🤖 AI Summary
In RNA-seq differential expression analysis, parametric methods (e.g., DESeq2, edgeR) suffer from false discovery rate (FDR) inflation under mild model misspecification, whereas robust nonparametric alternatives often sacrifice statistical power. To address this trade-off, we propose Nullstrap-DE—a framework that constructs gene-specific null distributions to generate synthetic null data, without altering existing algorithms. Integrating resampling with empirical Bayes shrinkage, Nullstrap-DE achieves asymptotic FDR control while preserving high statistical power. It supports covariate adjustment and is compatible with both negative binomial modeling and Wilcoxon rank-sum tests. Extensive simulations and real-data analyses demonstrate that Nullstrap-DE strictly controls FDR at or below the nominal level while substantially improving detection sensitivity—outperforming DESeq2, edgeR, and Wilcoxon in both FDR calibration and biological interpretability, yielding more biologically plausible differentially expressed genes.
📝 Abstract
Differential expression (DE) analysis is a key task in RNA-seq studies, aiming to identify genes with expression differences across conditions.
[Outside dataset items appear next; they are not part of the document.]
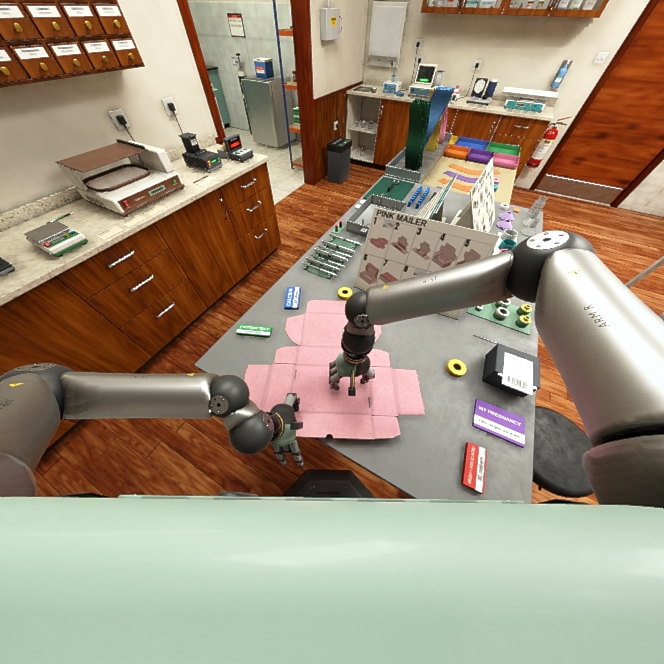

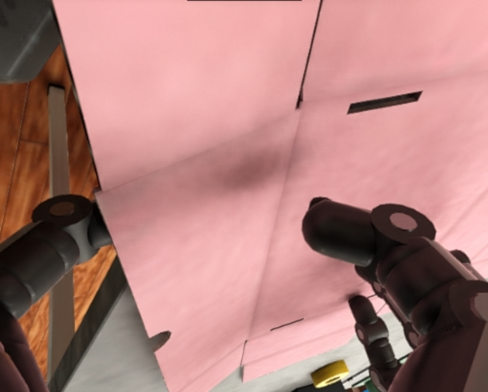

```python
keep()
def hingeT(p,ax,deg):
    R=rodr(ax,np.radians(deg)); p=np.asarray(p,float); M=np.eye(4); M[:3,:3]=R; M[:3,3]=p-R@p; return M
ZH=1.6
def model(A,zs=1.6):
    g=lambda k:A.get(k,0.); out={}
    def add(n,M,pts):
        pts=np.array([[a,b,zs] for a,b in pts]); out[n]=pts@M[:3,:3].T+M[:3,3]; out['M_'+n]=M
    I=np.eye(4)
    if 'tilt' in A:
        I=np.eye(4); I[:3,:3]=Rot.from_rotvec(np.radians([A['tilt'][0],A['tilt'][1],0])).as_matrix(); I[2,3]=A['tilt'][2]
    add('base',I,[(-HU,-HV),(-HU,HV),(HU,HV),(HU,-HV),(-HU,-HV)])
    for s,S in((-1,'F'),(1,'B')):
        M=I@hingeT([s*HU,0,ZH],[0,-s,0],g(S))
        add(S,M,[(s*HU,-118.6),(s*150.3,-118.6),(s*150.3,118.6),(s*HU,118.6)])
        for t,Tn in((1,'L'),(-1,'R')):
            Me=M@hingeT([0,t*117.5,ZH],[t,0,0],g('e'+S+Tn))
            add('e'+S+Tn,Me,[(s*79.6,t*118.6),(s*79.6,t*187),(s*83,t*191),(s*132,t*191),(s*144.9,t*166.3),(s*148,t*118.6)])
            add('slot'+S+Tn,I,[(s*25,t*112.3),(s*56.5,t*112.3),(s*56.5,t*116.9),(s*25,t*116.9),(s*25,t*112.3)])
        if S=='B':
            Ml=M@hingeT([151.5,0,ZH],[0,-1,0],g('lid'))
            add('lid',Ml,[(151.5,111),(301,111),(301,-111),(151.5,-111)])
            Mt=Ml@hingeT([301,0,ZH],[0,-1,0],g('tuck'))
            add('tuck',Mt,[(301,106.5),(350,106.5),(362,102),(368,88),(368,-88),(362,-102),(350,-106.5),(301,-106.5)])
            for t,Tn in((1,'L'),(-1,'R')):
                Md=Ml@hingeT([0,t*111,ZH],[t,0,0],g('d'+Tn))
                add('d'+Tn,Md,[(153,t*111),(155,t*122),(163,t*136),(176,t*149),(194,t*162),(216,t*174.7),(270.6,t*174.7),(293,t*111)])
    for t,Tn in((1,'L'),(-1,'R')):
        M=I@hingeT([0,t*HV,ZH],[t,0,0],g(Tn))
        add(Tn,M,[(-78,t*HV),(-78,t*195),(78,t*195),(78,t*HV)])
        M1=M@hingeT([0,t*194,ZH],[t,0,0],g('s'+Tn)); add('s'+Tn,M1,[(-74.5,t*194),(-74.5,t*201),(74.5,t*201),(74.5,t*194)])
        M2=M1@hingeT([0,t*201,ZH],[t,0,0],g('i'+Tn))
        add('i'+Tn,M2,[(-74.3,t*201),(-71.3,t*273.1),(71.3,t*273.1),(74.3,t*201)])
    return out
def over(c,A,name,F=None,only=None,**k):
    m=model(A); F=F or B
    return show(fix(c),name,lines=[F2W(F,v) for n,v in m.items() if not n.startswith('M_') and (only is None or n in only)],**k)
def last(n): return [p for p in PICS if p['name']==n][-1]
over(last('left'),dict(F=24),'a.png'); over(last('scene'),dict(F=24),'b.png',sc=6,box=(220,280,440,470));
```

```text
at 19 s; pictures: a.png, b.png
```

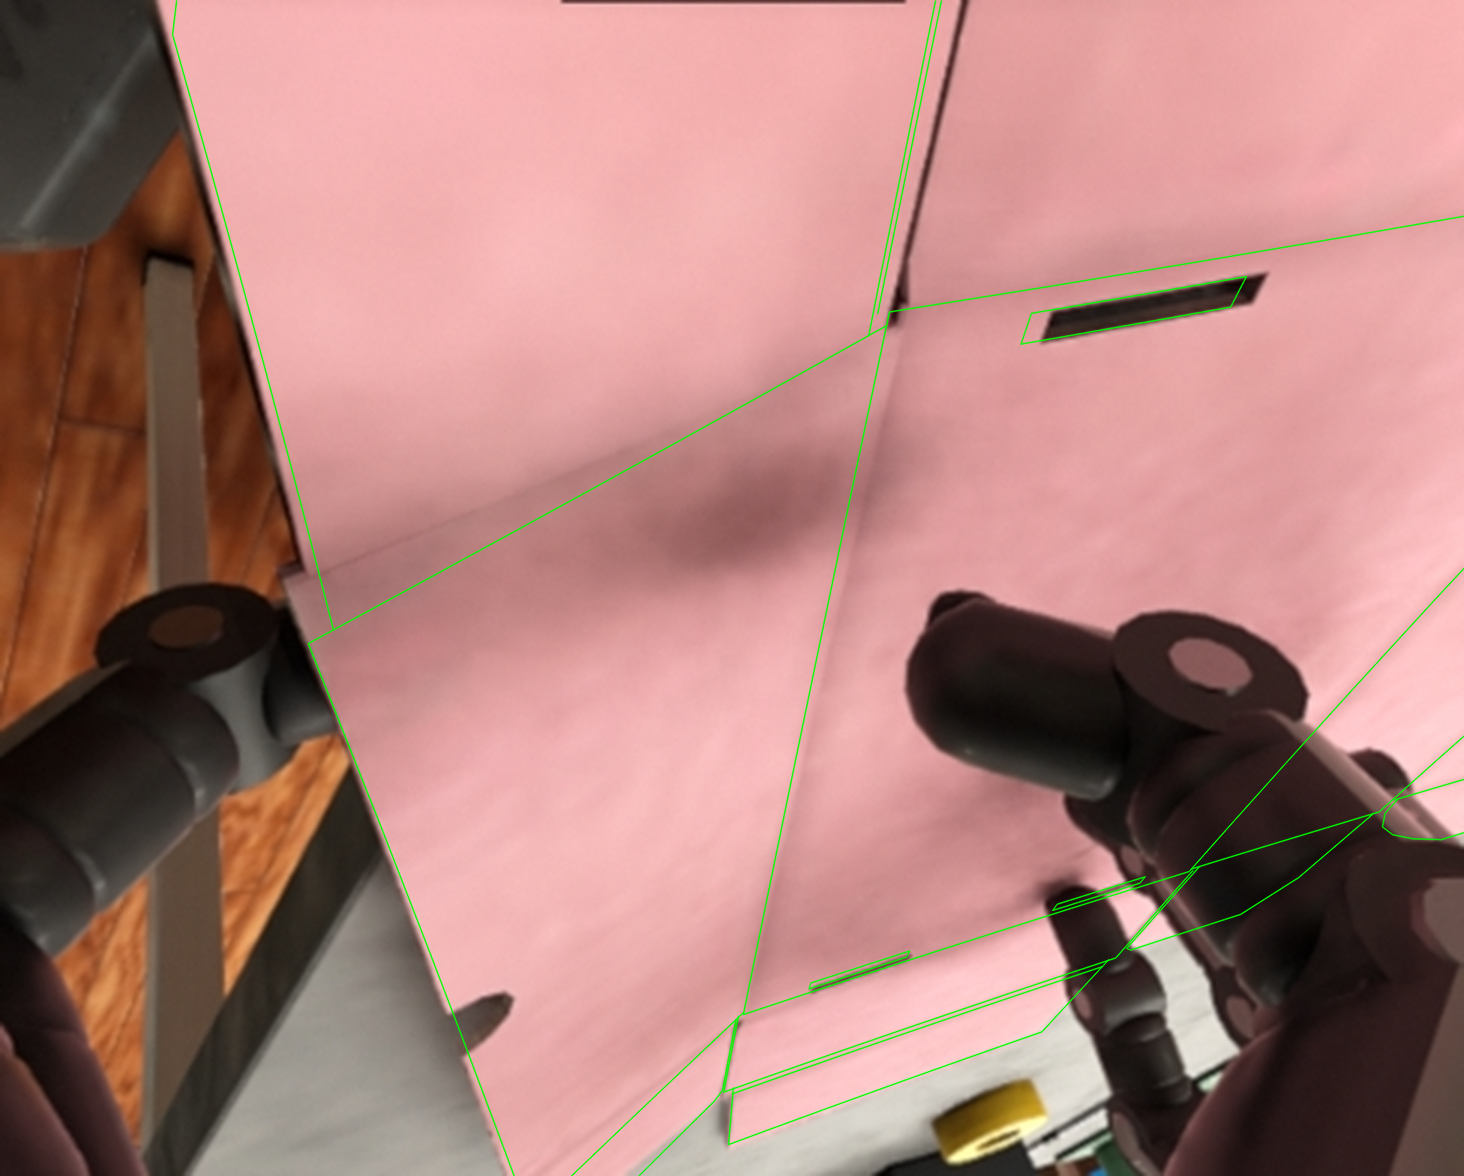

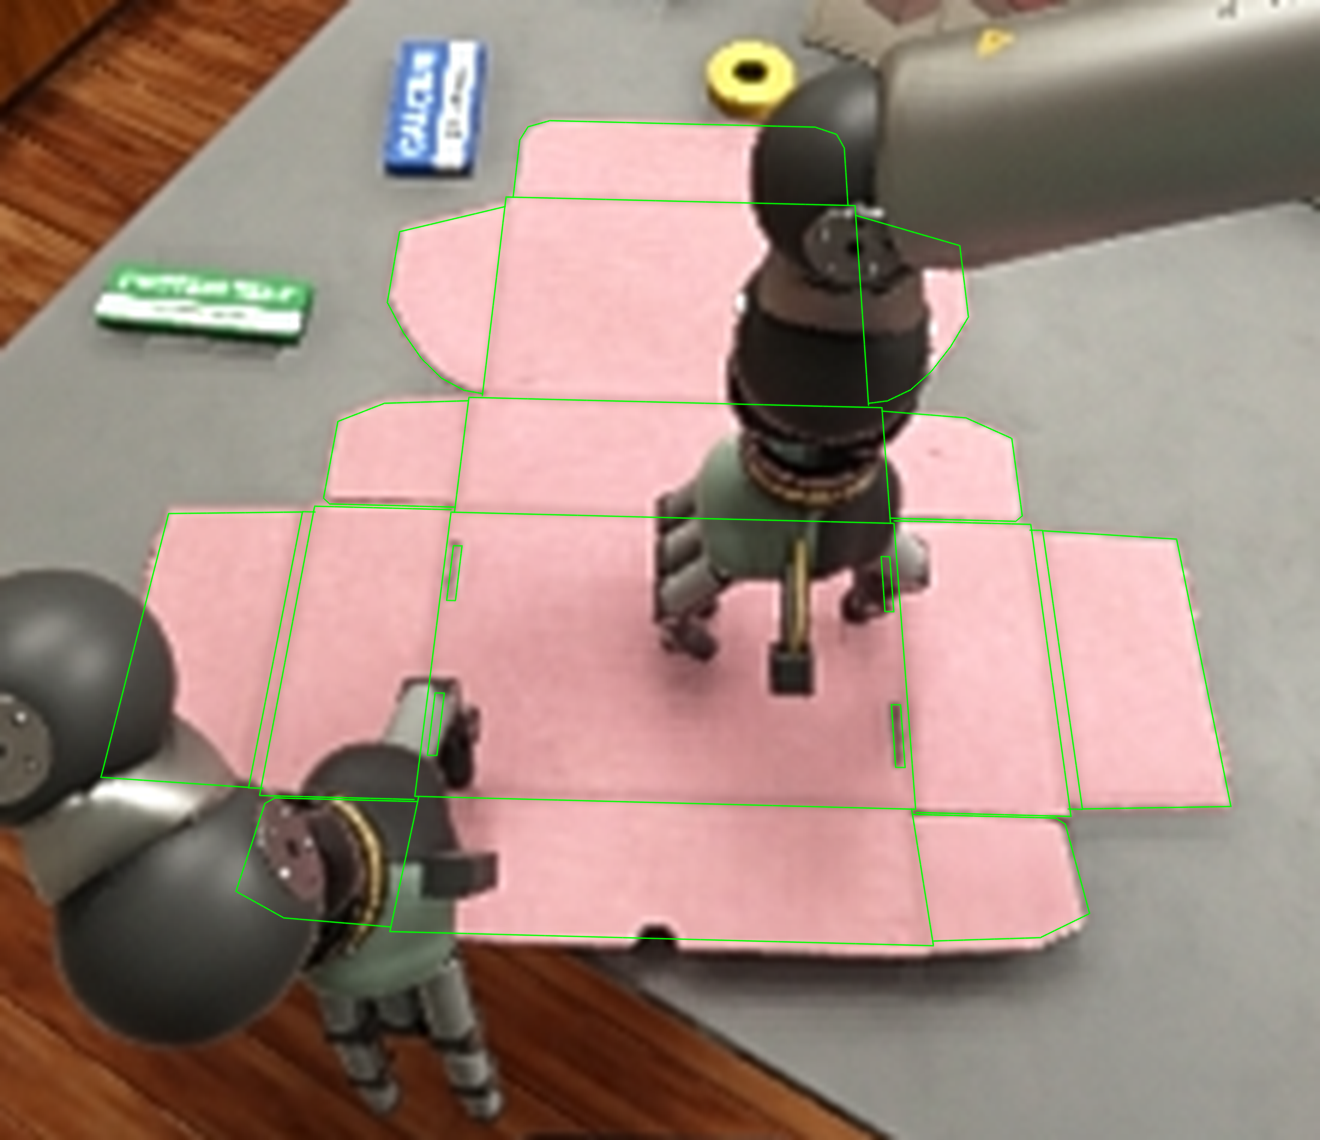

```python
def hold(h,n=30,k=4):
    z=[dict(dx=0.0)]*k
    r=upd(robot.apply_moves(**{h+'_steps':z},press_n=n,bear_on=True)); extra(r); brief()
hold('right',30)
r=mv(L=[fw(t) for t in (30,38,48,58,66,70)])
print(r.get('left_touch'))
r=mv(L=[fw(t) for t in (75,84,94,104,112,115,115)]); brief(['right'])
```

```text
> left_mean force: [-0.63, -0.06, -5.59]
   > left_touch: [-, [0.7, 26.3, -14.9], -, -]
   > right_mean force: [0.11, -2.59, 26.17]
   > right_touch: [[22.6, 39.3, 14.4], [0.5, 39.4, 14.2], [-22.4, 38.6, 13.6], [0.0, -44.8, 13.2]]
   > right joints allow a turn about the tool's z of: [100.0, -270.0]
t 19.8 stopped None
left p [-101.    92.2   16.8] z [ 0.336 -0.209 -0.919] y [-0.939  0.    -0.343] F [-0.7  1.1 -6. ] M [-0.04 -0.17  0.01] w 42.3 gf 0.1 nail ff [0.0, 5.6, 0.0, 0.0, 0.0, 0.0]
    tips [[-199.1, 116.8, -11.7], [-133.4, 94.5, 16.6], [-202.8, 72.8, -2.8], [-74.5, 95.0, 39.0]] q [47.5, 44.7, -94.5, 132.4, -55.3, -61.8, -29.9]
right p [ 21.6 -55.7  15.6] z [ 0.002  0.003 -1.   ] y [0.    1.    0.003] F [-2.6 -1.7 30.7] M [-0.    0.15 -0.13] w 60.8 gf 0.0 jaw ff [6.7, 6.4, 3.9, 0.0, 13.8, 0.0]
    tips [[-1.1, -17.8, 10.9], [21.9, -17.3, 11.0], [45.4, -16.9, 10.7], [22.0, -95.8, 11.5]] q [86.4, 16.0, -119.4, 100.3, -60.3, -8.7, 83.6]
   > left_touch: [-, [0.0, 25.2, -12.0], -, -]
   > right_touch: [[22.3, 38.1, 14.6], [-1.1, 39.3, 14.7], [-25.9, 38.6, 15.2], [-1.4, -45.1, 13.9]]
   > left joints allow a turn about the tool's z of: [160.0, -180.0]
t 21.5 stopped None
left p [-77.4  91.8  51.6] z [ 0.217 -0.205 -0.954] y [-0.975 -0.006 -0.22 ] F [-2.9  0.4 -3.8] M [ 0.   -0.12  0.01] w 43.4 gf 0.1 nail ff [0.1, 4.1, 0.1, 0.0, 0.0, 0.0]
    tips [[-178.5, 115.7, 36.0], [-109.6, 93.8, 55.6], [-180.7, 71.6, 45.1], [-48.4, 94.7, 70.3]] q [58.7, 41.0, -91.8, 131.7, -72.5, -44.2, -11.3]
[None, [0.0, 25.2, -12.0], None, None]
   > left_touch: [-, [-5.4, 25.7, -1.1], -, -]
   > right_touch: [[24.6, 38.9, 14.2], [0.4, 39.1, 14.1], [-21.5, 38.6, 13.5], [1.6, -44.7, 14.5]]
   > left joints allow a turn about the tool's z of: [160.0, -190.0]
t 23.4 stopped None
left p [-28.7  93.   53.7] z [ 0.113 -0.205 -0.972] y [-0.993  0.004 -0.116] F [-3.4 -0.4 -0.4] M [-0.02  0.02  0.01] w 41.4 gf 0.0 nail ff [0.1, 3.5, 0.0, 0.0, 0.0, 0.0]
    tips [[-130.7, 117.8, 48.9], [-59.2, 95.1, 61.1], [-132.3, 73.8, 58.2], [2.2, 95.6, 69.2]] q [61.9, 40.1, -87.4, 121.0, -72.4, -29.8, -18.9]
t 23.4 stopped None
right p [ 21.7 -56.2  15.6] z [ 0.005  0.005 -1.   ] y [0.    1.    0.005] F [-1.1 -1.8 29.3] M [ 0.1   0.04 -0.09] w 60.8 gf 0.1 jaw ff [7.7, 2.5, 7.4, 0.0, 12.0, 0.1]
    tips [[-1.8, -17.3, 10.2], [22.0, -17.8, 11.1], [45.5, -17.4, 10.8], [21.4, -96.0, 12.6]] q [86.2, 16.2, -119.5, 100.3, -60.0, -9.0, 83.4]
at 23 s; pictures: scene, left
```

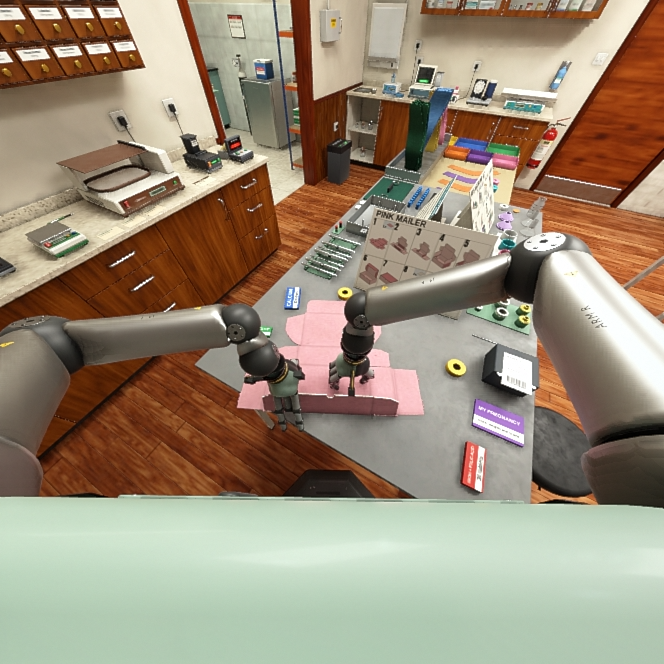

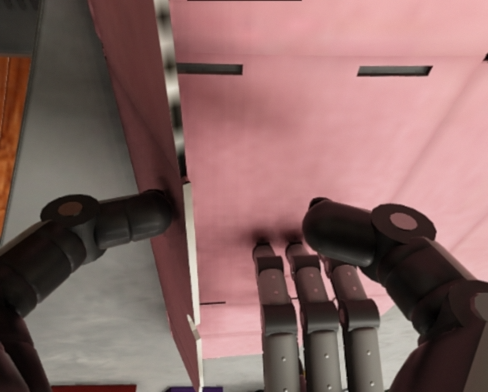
A central challenge is balancing false discovery rate (FDR) control with statistical power. Parametric methods such as DESeq2 and edgeR achieve high power by modeling gene-level counts using negative binomial distributions and applying empirical Bayes shrinkage. However, these methods may suffer from FDR inflation when model assumptions are mildly violated, especially in large-sample settings. In contrast, non-parametric tests like Wilcoxon offer more robust FDR control but often lack power and do not support covariate adjustment. We propose Nullstrap-DE, a general add-on framework that combines the strengths of both approaches. Designed to augment tools like DESeq2 and edgeR, Nullstrap-DE calibrates FDR while preserving power, without modifying the original method's implementation. It generates synthetic null data from a model fitted under the gene-specific null (no DE), applies the same test statistic to both observed and synthetic data, and derives a threshold that satisfies the target FDR level. We show theoretically that Nullstrap-DE asymptotically controls FDR while maintaining power consistency. Simulations confirm that it achieves reliable FDR control and high power across diverse settings, where DESeq2, edgeR, or Wilcoxon often show inflated FDR or low power. Applications to real datasets show that Nullstrap-DE enhances statistical rigor and identifies biologically meaningful genes.